Entonces se sentó junto a un pequeño escritorio en el que tenía pluma y tinta, aunque no le quedaba papel. Buscó en el cajón, pero tampoco tuvo éxito.

—No importa, esto servirá.

Del bolsillo del chaleco se sacó una especie de cuartilla arrugada y sucia. Encima hizo un tosco dibujo con la pluma. Mientras él dibujaba, yo me quedé junto al fuego, pues había cogido frío. Una vez terminado el boceto, me lo entregó sin levantarse, pues la mesa estaba cerca de la chimenea. En ese momento, se oyó un aullido fuerte, seguido de unos arañazos en la puerta. Un inmenso perro terranova, propiedad de Legrand, entró a toda prisa. Me puso las patas en los hombros y me cubrió de caricias, ya que en anteriores visitas le había hecho muchos mimos y me había cogido cariño. Cuando el perro se cansó por fin del juego, miré el papel y, a decir verdad, me sorprendió mucho ver lo que había dibujado mi amigo.

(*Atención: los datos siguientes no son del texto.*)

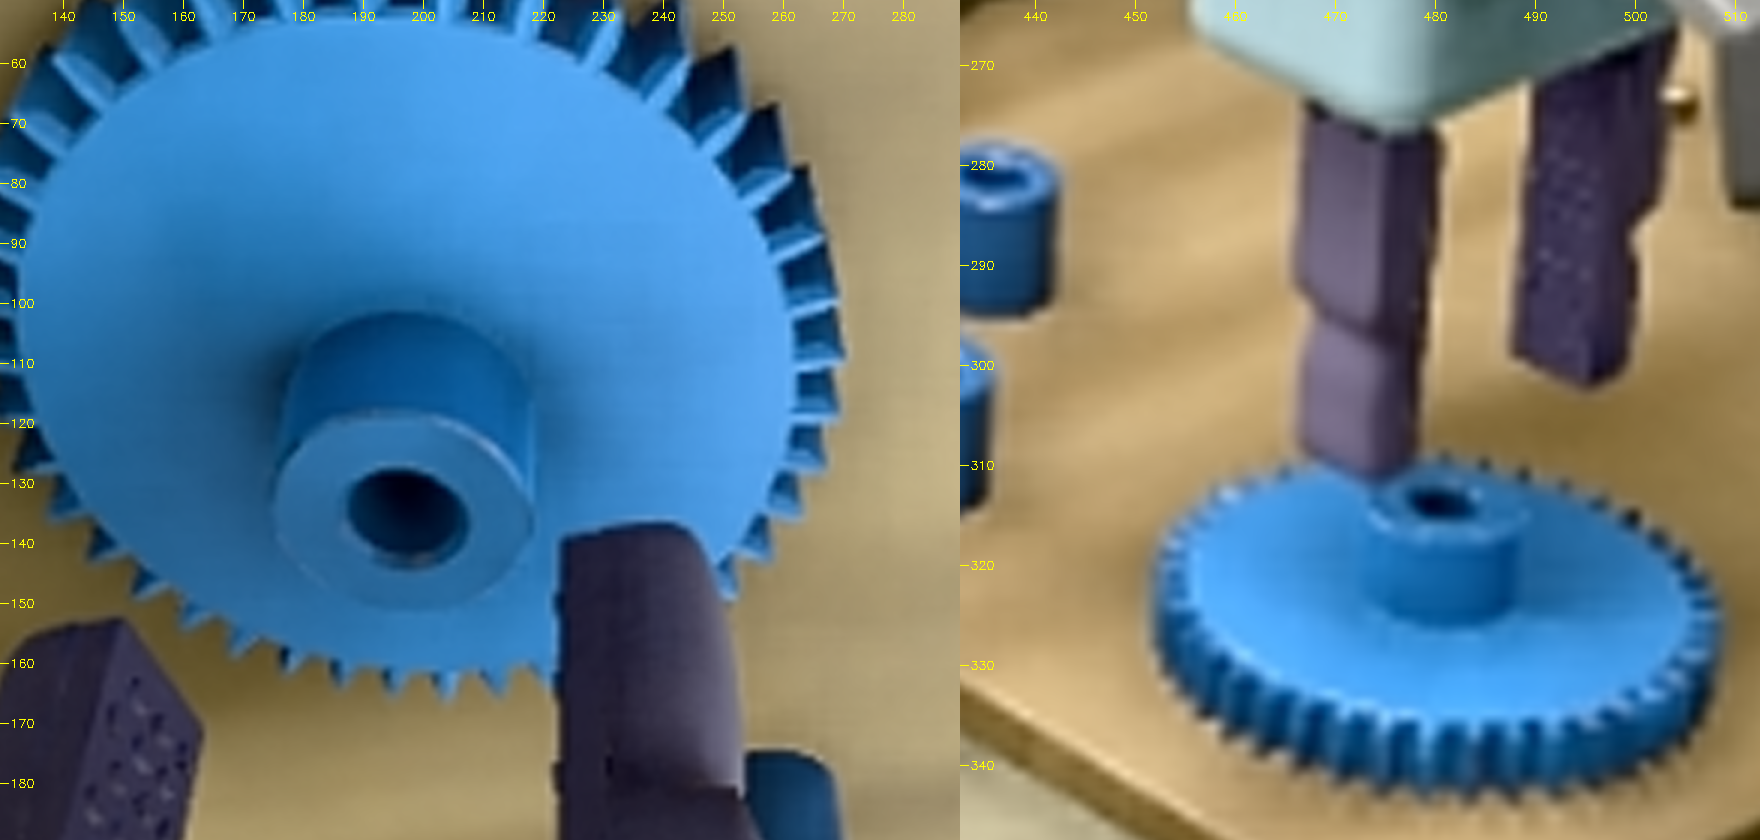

—¡Vaya! —exclamé tras contemplarlo unos minutos—. Qué escarabajo tan extraño. Desde luego, es nuevo para mí. Nunca había visto nada semejante. Me recuerda a una calavera. O a la cabeza de un muerto…

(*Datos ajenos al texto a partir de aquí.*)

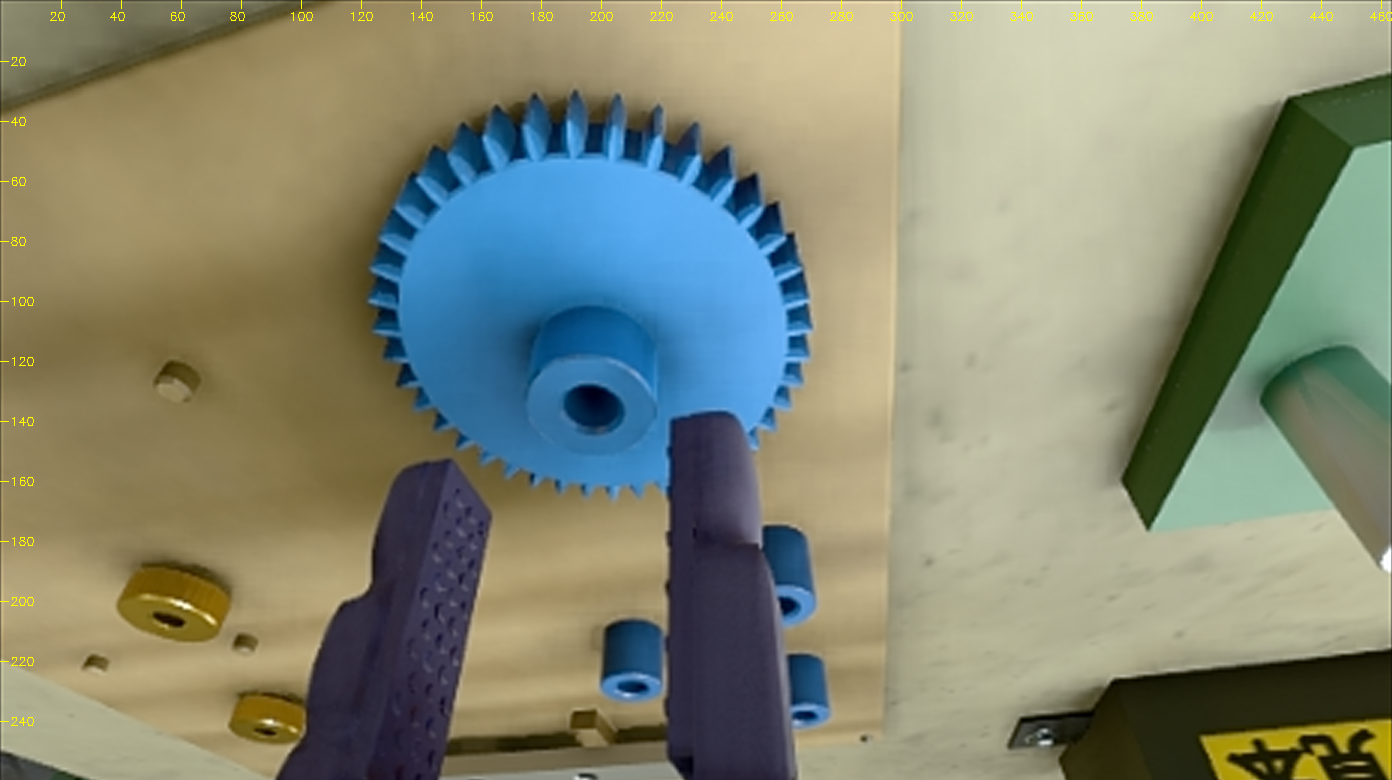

—¡La cabeza de un muerto! —repitió Legrand—. Eh, bueno, sí que se parece un poco a eso sobre el papel. Las dos manchas superiores podrían ser los ojos y la más larga de abajo parece una boca… Y sí, la forma es ovalada.

—Tal vez sea eso, pero no importa. Legrand, es posible que no seáis un gran artista, así que esperaré a verlo con mis propios ojos para formarme una opinión.

—No sé por qué decís eso —dijo mi amigo un poco picado—. Dibujo bastante bien, o debería, ya que he tenido buenos maestros y no soy un desmanotado, que digamos.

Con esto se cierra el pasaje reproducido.